January 5, 2011
Malfunctioning Gene Associated With Lou Gehrig’s Disease Leads To Nerve-Cell Death In Mice
Lou Gehrig's disease, or amyotrophic lateral sclerosis (ALS), and frontotemporal lobar degeneration (FTLD) are characterized by protein clumps in brain and spinal-cord cells that include an RNA-binding protein called TDP-43. This protein is the major building block of the lesions formed by these clumps.

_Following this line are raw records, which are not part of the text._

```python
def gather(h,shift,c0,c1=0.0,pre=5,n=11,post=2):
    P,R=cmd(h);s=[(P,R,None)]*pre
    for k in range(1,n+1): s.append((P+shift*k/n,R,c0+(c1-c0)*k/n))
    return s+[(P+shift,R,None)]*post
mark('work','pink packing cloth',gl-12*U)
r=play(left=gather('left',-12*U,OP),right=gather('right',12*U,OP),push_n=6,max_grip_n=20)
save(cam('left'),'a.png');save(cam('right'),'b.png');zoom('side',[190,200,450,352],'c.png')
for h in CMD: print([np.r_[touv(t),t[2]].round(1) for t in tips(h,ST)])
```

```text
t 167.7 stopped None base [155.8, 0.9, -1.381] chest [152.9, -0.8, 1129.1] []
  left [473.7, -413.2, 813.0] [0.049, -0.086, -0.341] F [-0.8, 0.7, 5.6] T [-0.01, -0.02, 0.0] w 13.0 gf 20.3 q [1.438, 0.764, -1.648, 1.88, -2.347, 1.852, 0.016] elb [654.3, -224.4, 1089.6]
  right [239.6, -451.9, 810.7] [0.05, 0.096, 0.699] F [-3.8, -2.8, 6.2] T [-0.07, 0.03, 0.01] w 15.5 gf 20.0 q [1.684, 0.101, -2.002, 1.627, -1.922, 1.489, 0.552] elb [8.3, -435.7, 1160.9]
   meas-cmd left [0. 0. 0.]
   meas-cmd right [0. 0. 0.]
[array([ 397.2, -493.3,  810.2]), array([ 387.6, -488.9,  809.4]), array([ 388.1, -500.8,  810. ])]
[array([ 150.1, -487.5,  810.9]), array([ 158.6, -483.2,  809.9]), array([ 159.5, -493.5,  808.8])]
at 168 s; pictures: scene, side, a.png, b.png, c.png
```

In a study published in the Journal of Clinical Investigation, a team led by Virginia M.-Y. Lee, PhD, director of Penn's Center for Neurodegenerative Disease Research, describes the first direct evidence of how mutated TDP-43 can cause neurons to die. Although normally found in the nucleus where it regulates gene expression, TDP-43 was first discovered in 2006 to be the major disease protein in ALS and FTLD by the Penn team led by Lee and John Q. Trojanowski, MD, PhD, director of the Institute on Aging at Penn. This discovery has transformed research on ALS and FTLD by linking them to the same disease protein."The discovery of TDP-43 as the pathological link between mechanisms of nervous system degeneration in both ALS and FTLD opened up new opportunities for drug discovery as well as biomarker development for these disorders," says Lee. "An animal model of TDP-43-mediated disease similar to ALS and FTLD will accelerate these efforts."
In the case of TDP-43, neurons could die for two reasons: One, the clumps themselves are toxic to neurons or, two, when TDP-43 is bound up in clumps outside the nucleus, it depletes the cell of normally functioning TDP-43. Normally a cell regulates the exact amount of TDP-43 in itself -- too much is bad and too little is also bad. The loss of function of TDP-43 is important in regulating disease because it regulates gene expression.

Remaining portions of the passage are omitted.